L’identité du club est aussi justement mise en avant comme facteur de succès. La culture locale est largement utilisée dans les vidéos du FCL pour créer une identification du club à la population locale, ainsi que le passé du club et les personnalités emblématiques, trop souvent mises en retrait en France. Les jeunes joueurs issus de la région permettent l’identification du public local. Enfin, le travail sur l’expérience client est mis en avant avec des initiatives tendant à fidéliser et à contenter les spectateurs. M. Bocquet insiste sur l’habillage du stade aux couleurs du club et explique son choix de préférer des traiteurs locaux aux grands acteurs du secteur, certes en réduisant le chiffre d’affaires qui en était tiré, mais surtout en obtenant des résultats très positifs aux enquêtes de satisfaction réalisées sur ce poste au stade du Moustoir.

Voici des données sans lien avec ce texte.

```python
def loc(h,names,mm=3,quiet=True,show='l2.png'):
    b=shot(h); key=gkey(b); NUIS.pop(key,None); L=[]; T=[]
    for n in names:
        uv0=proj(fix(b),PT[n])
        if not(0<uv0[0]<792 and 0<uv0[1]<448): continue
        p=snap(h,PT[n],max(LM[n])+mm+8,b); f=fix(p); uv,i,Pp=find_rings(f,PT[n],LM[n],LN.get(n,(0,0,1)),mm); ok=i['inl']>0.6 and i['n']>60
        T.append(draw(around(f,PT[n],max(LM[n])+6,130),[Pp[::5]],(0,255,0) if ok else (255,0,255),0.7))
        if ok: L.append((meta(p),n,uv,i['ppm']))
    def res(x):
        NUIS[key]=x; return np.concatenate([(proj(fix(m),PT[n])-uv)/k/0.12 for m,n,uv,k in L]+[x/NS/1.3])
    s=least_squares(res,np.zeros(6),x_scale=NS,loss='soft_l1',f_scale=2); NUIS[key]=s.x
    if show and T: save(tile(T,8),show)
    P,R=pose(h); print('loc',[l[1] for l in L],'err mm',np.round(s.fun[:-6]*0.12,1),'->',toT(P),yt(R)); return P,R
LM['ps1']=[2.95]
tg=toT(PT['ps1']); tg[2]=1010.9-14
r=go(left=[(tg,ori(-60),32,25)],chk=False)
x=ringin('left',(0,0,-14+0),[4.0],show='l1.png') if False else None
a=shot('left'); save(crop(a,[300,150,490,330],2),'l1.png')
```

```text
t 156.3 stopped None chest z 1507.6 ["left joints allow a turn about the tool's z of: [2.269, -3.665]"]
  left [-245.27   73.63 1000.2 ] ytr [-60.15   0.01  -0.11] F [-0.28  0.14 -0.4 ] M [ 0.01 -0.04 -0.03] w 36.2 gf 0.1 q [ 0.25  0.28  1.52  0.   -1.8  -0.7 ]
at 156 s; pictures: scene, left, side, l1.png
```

Malgré un titre un peu racoleur et qui ne met pas son livre en valeur, Fabrice Bocquet tire un bilan intéressant de son expérience dans le football et nous propose une analyse facilement transposable dans de nombreuses structures similaires. Le message qu’on y retrouve en filigrane est un regret de ne pas voir des outils marketing plutôt basiques (mais efficaces) mis en œuvre dans les clubs de football professionnels français. La montée en gamme des qualifications des équipes chargées de ce secteur est une piste à suivre pour améliorer le potentiel décrit par Fabrice Bocquet.